2. Document Lifecycle: ML-Draft → ML-RFC
  • ML-Drafts: Exploratory, open documents for capturing ideas, lessons, and proposals. Drafts may be submitted by individual members, but we anticipate and encourage that most will emerge from guilds—small, high-trust groups that review, draft, and steward ideas in the open. Not binding; some may never advance, and that’s acceptable.

  • ML-RFCs (Meta-Layer Requests for Comment): Stable documents promoted from ML-Drafts by community consensus and, when needed, formal vote. Represent adopted practices, principles, or shared frameworks for the SIG.

  • Archiving & Provenance: All ML-Drafts and ML-RFCs will be permanently archived (e.g. on Ordinals), ensuring transparent provenance and long-term accessibility. This record is part of our commitment to accountability and trust.

  • Application for Commenting: We envision building an RFC Application — a public platform where members and observers can read, comment, and track revisions to Drafts and RFCs. This may subsume the Desirable Properties app, creating a single space for civic deliberation.


We anticipate adopting many RFCs in the SIG’s first two years, especially around Desirable Properties, terminology, substrate requirements, and governance. These RFCs will form the constitutional building blocks of the Meta-Layer and provide a strong foundation for the planned transition to the Meta-Layer Task Force.

3. Governance Modes: Rough Consensus vs. Formal Vote
  • Rough Consensus: Most decisions (e.g., direction-setting, exploratory work) will be made through visible consensus signals (“humming,” polls, comments, discussion).
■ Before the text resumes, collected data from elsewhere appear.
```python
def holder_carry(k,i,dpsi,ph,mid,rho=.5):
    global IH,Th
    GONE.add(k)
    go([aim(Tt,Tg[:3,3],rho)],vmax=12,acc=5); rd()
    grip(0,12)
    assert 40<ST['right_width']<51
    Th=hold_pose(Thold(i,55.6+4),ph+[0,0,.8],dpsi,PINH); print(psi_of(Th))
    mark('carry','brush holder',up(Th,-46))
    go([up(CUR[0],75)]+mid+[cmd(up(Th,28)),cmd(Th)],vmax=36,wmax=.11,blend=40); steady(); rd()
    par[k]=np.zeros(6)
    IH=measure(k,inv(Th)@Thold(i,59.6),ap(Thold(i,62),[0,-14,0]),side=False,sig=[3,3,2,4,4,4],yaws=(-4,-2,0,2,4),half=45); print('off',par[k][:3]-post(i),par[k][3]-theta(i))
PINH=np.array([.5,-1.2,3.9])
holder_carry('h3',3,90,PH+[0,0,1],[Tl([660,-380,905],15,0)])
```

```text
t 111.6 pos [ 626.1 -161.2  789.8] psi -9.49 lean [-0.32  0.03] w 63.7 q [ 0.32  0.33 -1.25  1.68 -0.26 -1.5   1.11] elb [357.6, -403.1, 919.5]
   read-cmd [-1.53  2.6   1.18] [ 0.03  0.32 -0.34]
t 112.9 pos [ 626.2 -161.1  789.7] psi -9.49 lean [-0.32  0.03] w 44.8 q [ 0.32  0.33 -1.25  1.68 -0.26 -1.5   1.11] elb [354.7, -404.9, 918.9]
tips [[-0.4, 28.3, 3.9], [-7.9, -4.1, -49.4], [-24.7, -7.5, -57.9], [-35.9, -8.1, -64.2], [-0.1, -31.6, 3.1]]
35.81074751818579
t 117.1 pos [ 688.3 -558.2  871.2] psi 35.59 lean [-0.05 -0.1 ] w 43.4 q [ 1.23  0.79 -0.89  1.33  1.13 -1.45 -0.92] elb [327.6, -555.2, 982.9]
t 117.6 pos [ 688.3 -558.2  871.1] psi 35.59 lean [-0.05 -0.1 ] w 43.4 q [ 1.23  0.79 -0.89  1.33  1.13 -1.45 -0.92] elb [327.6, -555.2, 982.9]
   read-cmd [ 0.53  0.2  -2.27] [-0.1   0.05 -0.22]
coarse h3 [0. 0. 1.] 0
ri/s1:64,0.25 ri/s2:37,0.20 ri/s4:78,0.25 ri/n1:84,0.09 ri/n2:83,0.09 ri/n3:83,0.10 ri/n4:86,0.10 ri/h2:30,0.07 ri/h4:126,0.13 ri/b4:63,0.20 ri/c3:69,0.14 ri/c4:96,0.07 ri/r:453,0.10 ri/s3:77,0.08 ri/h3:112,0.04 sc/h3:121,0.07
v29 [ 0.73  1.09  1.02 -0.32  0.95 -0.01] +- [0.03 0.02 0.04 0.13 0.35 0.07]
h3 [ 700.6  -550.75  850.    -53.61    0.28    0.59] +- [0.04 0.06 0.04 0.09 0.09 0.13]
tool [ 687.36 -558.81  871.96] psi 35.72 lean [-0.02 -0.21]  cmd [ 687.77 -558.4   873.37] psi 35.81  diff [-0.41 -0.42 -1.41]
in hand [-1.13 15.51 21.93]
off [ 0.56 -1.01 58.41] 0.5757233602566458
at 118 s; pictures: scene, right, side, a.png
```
  • Formal Vote: Critical transitions (e.g., elevating a Draft to ML-RFC, elections, resource allocations) will require an affirmative vote. This may be implemented through a DAO platform for auditable legitimacy.

  • This dual approach balances joyful communal labor with formal accountability mechanisms.

4. IETF-Inspired Cultural Anchors

We propose adopting/adapting these practices:

  1. Participation as individuals, not companies.

  2. Rough consensus & humming.

  3. Transparency by default.

  4. Joyful communal labor (hackathons, office hours).

  5. RFC-like recordkeeping.

  6. Reflection & iteration (timely contributions > perfection).

  7. Zones of autonomy for working groups.

  8. Living system ethos - treating the SIG as regenerative, not static.


5. Link to Desirable Properties

The SIG’s work is guided by the 21 Desirable Properties of a Meta-Layer. Governance practices outlined here are not separate; they are how we will live out those properties in practice (e.g., inclusiveness, accountability, accessibility).

6. Teaching & Transparency
This SIG is not only building civic infrastructure; it is also teaching the world how to start a living, global organization. By openly archiving Drafts, documenting consensus, and experimenting with DAO-enabled voting, we model a new kind of regenerative organizational design.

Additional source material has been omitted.